Health Service Focus

27.11.19

Needlestick; The harms and cost of an avoidable injury

 Source: NHE Nov/Dec

 

Paul Butler, Associate Safety And Learning Lead At NHS Resolution

Sharps injuries are a well-known risk in the health and social care sector. Sharps contaminated with an infected patient’s blood can transmit more than 20 diseases, including hepatitis B, C and human immunodeficiency virus (HIV). Because of this transmission risk, sharps injuries can cause worry and stress to the many thousands who receive them.

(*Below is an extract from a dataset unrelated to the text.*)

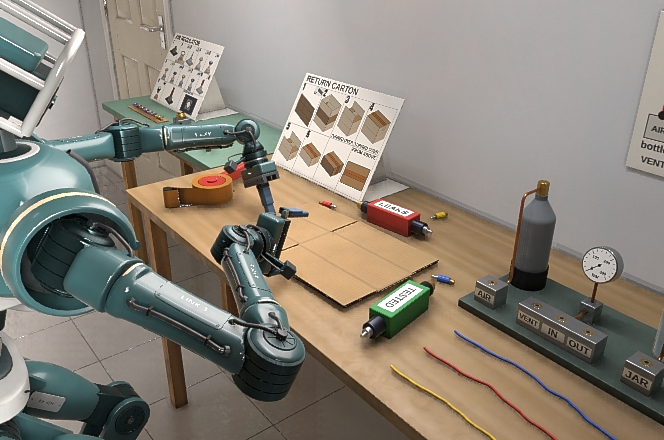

The harm and cost associated with sharps injury are largely avoidable. Most sharps injuries can be prevented, and there are legal requirements on employers to take steps to prevent healthcare staff being exposed to infectious agents from sharps injuries.

What is the risk?

The main risk from a sharps injury is the potential exposure to infections such as blood-borne viruses (BBV). This can occur where the injury involves a sharp that is contaminated with blood or a bodily fluid from a patient. The blood-borne viruses of most concern are:

Hepatitis B (HBV)

Hepatitis C (HCV)

Human immunodeficiency virus (HIV)

The transmission of infection depends on a number of factors.

Who is at risk?

Workers and others in health and social care are at risk. This includes those who directly handle sharps but also includes workers who may inadvertently be put at risk when sharps are not stored or disposed of correctly.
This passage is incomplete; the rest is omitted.